Roma – Il debito pubblico italiano tocca un nuovo record a gennaio. Stando ai dati contenuti nel Supplemento al Bollettino Statistico “Finanza Pubblica, fabbisogno e debito” stilato da Bankitalia, il valore è balzato a 1.935,829 miliardi di euro, in rialzo di 37,9 miliardi rispetto ai 1.897,946 miliardi registrati a dicembre 2011.
In una nota Bankitalia scrive che l’incremento del debito, “riflette principalmente l`accumulo delle disponibilità del Tesoro presso la Banca d’Italia (32,6 miliardi), che sono aumentate come avviene regolarmente in questo periodo dell`anno. A tale aumento si aggiunge il fabbisogno del mese (4,0 miliardi). Al riguardo, si ricorda che ciò che rileva, anche ai fini delle procedure europee, non è il valore assoluto, ma il peso del debito in rapporto al Pil”.

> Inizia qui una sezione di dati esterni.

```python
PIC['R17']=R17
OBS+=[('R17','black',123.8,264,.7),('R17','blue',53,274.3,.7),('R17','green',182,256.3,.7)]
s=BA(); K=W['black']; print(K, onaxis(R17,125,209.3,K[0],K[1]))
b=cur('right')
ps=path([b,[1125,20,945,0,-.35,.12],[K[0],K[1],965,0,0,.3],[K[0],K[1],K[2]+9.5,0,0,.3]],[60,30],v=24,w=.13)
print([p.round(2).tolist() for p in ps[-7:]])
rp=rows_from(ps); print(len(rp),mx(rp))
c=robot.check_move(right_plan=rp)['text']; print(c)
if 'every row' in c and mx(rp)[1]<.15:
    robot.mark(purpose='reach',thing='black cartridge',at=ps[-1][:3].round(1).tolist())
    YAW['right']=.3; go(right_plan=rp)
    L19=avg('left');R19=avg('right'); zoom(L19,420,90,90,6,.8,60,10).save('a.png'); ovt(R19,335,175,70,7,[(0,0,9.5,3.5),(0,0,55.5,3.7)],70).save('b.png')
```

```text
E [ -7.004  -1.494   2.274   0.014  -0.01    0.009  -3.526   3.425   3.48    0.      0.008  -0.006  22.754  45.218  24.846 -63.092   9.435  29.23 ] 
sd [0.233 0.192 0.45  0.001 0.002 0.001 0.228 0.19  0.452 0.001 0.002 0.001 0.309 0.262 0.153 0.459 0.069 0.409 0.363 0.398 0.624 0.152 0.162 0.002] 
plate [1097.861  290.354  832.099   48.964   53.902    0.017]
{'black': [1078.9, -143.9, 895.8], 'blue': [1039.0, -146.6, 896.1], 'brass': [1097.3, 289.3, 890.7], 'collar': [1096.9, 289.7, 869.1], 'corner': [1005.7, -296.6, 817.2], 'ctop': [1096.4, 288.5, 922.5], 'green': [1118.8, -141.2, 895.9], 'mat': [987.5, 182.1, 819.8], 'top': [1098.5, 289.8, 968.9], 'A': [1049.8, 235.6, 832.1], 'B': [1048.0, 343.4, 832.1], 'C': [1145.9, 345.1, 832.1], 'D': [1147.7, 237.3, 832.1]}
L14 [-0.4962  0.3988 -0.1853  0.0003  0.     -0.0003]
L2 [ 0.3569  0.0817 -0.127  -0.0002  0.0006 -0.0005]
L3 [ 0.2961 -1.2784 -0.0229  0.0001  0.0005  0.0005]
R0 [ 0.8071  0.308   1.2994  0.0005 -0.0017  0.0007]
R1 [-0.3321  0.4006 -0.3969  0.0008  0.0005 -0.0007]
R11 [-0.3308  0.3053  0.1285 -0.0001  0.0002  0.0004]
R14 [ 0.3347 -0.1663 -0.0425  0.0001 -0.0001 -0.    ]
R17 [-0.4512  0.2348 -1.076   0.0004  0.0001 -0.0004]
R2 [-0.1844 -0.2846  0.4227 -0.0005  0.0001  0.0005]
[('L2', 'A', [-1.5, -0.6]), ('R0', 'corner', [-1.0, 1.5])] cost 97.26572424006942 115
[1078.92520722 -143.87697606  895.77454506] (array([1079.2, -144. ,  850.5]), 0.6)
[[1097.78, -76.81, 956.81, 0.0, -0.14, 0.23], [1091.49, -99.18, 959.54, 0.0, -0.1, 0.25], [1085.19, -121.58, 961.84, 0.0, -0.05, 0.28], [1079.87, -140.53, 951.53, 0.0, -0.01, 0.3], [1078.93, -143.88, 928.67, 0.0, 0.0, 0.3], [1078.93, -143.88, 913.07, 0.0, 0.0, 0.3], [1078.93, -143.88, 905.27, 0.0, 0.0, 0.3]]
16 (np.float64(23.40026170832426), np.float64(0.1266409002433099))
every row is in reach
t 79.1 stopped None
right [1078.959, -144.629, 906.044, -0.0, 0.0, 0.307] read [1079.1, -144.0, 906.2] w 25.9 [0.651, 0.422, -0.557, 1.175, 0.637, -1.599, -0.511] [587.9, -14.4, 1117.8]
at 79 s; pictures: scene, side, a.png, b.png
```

Sempre a gennaio, riferisce Bankitalia, il fabbisogno si è attestato a 4,0 miliardi, più dei 1,5 miliardi rispetto allo stesso periodo del 2011; ciò è attribuibile principalmente all`incremento della spesa per interessi e al pagamento della quota di competenza dell`Italia dei prestiti erogati dall`Efsf parzialmente controbilanciato dall`incremento delle entrate fiscali e dalla flessione della spesa primaria.
A dispetto del calo dello spread Italia-Germania, dunque, i numeri confermano il tallone d’Achille dell’economia italiana. Ma il debito sta divorando il mondo intero come dimostra un grafico pubblicato sul sito dell’Economist e allegato in pagina. Le aree colorate in rosso sono quelle in cui il debito è più alto; si vede chiaramente che il problema interessa l’Europa intera, gli Stati Uniti, il Canada, il Giappone, l’Australia.
L’Economist mette in evidenza come il debito sia in costante crescita, per ogni secondo di tempo che passa. Certo, “dopo tutto i governi globali sono indebitati verso i loro cittadini, non verso i Marziani” Ma il valore complessivo totale è comunque preoccupante, se si considera che “negli ultimi anni il debito è salito a un tasso più veloce di quello della crescita economica, (situazione) che implica una maggiore interferenza dello stato nell’economia e tasse più alte in futuro”.